3.5    Option or SAR Repricing. Without the affirmative vote of holders of a majority of the shares of Stock cast in person or by proxy at a meeting of the stockholders of the Company at which a quorum representing a majority of all outstanding shares of Stock is present or represented by proxy, the Committee shall not approve a program providing for either (a) the cancellation of outstanding Options or SARs having exercise prices per share greater than the then Fair Market Value of a share of Stock (Underwater Awards) and the grant in substitution therefore of new Options or SARs having a lower exercise price, Full Value Awards or payments in cash, or (b) the amendment of outstanding Underwater Awards to reduce the exercise price thereof. This Section shall not apply to adjustments pursuant to the assumption of or substitution for an Option or SAR in a manner that would comply with Section 424(a) or Section 409A of the Code or to an adjustment pursuant to Section 4.2.

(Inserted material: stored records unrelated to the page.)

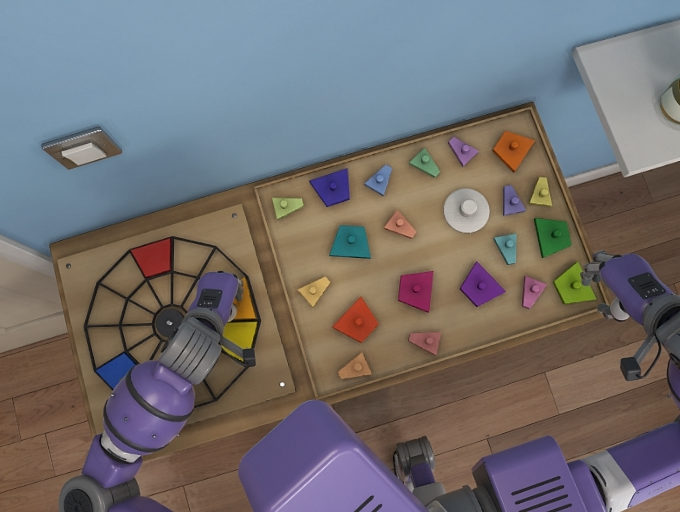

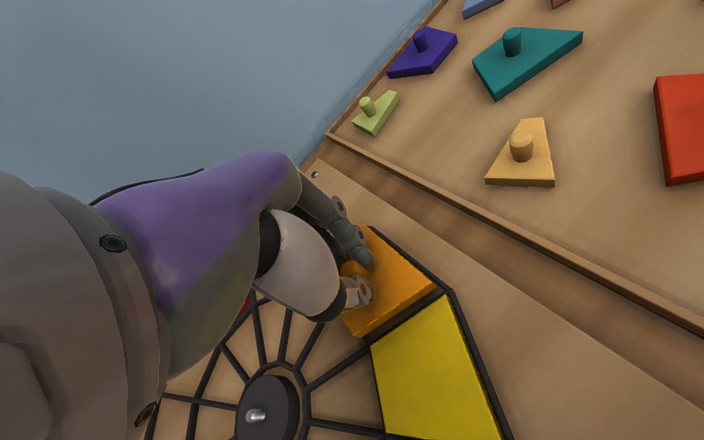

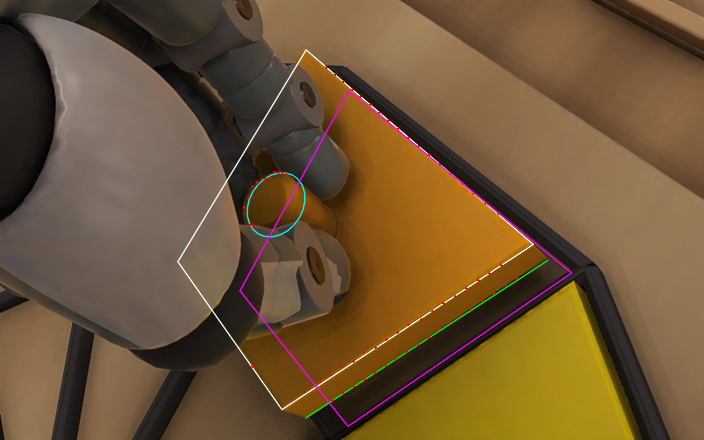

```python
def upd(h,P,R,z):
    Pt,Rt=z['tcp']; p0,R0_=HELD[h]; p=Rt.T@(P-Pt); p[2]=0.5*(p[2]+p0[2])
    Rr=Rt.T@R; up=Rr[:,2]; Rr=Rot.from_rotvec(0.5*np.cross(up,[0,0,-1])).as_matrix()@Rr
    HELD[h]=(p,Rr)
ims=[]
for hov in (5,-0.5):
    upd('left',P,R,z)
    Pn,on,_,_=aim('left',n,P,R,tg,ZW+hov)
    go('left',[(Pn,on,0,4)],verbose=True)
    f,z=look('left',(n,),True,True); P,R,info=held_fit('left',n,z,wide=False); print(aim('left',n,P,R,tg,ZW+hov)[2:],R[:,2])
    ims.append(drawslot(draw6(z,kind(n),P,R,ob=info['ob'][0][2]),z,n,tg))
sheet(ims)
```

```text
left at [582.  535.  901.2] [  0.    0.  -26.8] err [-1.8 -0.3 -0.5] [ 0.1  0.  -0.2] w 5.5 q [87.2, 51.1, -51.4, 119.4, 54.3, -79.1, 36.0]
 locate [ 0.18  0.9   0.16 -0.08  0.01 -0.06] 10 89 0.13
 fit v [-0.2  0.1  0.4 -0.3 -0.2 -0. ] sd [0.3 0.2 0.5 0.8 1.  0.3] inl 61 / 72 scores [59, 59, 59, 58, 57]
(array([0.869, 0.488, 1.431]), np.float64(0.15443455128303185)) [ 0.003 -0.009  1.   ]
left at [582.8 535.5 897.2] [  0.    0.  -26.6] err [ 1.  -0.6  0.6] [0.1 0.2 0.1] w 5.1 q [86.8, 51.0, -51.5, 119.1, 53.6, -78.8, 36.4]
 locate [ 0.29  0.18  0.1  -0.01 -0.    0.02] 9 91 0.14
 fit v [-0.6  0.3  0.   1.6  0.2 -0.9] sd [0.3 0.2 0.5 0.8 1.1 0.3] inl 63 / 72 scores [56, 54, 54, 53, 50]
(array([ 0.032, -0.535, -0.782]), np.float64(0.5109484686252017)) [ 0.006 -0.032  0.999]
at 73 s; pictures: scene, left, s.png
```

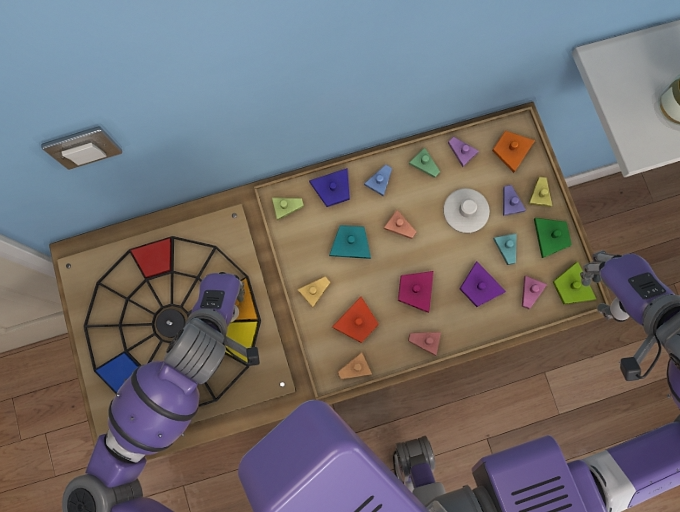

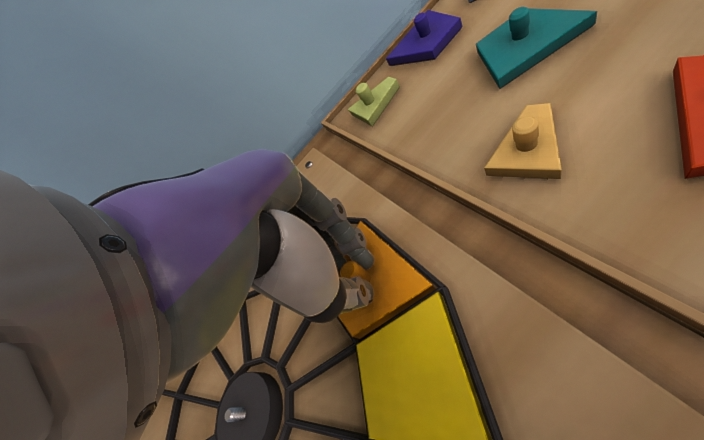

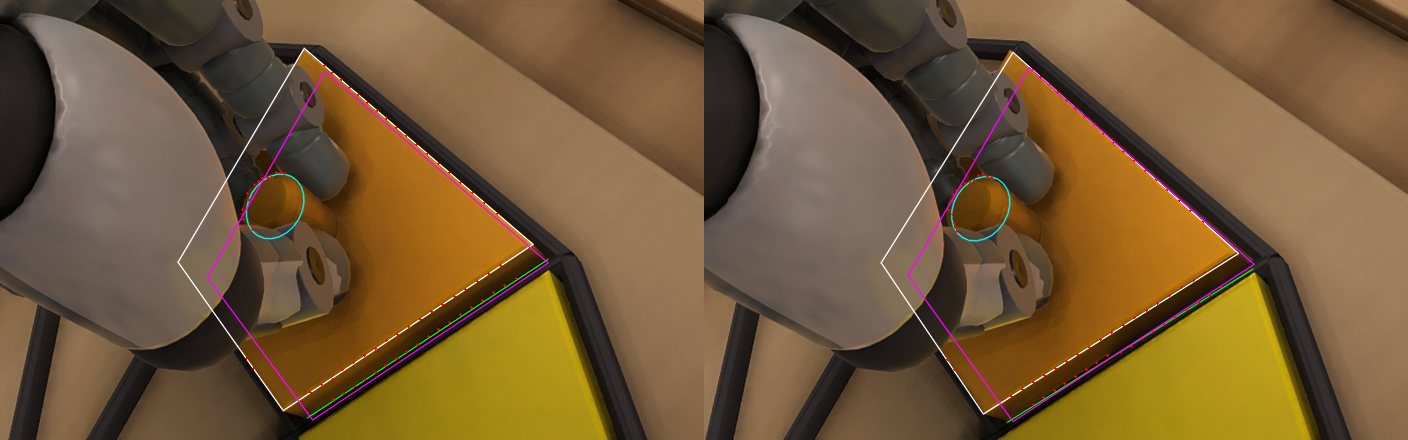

3.6    Indemnification. In addition to such other rights of indemnification as they may have as members of the Board or the Committee or as officers or employees of the Participating Company Group, members of the Board or the Committee and any officers or employees of the Participating Company Group to whom authority to act for the Board, the Committee or the Company is delegated shall be indemnified by the Company against all reasonable expenses, including attorneys’ fees, actually and necessarily incurred in connection with the defense of any action, suit or proceeding, or in connection with any appeal therein, to which they or any of them may be a party by reason of any action taken or failure to act under or in connection with the Plan, or any right granted hereunder, and against all amounts paid by them in settlement thereof (provided such settlement is approved by independent legal counsel selected by the Company) or paid by them in satisfaction of a judgment in any such action, suit or proceeding, except in relation to matters as to which it shall be adjudged in such action, suit or proceeding that such person is liable for gross negligence, bad faith or intentional misconduct in duties; provided, however, that within sixty (60) days after the institution of such action, suit or proceeding, such person shall offer to the Company, in writing, the opportunity at its own expense to handle and defend the same.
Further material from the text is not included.